1. Dietary adjustments: Nourish from within
● Eat more antioxidant foods: Dark vegetables (spinach, broccoli), fruits (blueberries, oranges), and nuts are rich in vitamins C and E and polyphenols, which fight free radicals and slow down skin aging.
● Supplement high-quality protein and healthy fats: Fish (salmon, mackerel), beans, and eggs provide the raw materials for collagen synthesis; omega-3 fatty acids in avocados and olive oil enhance the skin's ability to retain moisture.
● Reduce high-sugar and high-fat diets: Excessive sugar can trigger glycation, accelerating collagen loss and leading to sagging and dull skin.

2. Sleep and rest management: The golden period for skin repair
● Ensure 7-8 hours of sleep: Peak skin repair occurs between 10 pm and 2 am. Adequate sleep promotes melatonin production, reducing dark circles and dullness.
● Avoid staying up late and screen light: Staying up late can disrupt your endocrine system, exacerbating oily skin and acne. Reduce phone use before bed, as blue light can accelerate skin oxidation.

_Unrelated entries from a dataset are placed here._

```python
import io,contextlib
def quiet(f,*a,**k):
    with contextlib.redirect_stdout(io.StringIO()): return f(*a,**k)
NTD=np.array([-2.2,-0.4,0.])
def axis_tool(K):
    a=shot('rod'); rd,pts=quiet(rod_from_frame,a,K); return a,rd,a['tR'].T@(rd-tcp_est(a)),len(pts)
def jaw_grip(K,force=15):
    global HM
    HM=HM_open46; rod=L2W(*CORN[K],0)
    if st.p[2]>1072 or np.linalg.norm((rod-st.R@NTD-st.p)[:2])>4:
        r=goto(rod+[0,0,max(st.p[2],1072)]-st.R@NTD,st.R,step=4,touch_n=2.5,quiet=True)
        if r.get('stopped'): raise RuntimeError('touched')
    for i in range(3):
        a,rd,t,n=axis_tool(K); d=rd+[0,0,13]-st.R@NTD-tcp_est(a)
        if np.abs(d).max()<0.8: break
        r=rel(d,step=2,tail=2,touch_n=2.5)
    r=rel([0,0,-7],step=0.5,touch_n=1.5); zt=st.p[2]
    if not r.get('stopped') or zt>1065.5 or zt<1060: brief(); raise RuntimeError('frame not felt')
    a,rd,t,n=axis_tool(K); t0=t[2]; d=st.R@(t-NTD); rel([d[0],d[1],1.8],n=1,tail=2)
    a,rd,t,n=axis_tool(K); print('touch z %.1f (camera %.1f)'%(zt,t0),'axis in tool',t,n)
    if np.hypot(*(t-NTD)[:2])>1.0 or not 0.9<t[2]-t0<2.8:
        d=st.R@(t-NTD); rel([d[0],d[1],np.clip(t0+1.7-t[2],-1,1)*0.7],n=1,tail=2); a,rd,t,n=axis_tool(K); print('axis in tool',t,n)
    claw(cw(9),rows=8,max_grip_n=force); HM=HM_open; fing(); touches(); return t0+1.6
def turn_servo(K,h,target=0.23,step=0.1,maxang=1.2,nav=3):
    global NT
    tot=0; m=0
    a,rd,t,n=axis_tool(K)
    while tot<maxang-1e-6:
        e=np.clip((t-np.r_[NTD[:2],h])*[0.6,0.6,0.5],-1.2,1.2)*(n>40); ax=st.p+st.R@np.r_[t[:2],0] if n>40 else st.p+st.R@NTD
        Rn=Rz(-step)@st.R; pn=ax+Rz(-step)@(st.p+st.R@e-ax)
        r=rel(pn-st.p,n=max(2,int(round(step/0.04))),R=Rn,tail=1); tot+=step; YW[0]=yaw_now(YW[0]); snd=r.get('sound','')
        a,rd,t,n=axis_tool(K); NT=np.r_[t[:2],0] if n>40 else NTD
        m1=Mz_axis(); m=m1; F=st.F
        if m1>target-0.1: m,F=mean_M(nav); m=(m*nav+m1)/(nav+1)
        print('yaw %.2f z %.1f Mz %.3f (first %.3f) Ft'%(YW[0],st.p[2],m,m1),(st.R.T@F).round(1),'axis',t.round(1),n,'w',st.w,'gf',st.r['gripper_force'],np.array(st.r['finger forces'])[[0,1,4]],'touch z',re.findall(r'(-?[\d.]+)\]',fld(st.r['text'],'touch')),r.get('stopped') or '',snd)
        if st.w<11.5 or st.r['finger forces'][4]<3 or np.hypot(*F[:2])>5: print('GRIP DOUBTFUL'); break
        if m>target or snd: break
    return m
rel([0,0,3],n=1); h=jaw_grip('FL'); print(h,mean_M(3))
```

3. Scientific Skincare: Basic Protection
● Gentle Cleansing: Wash your face with warm water morning and night to avoid over-cleansing that damages the skin barrier. For dry skin, choose an amino acid cleanser; for oily skin, occasionally use a low-concentration salicylic acid.
● Strict Sun Protection: UV rays are the primary external cause of skin aging. Use an SPF 30+, PA+++ sunscreen daily, and use physical shielding like a hat and sunglasses.
● Moisturizing and Moisturizing: Choose a lotion or cream based on your skin type. For dry skin, focus on ceramides and hyaluronic acid; for sensitive skin, avoid irritating ingredients like alcohol and fragrances.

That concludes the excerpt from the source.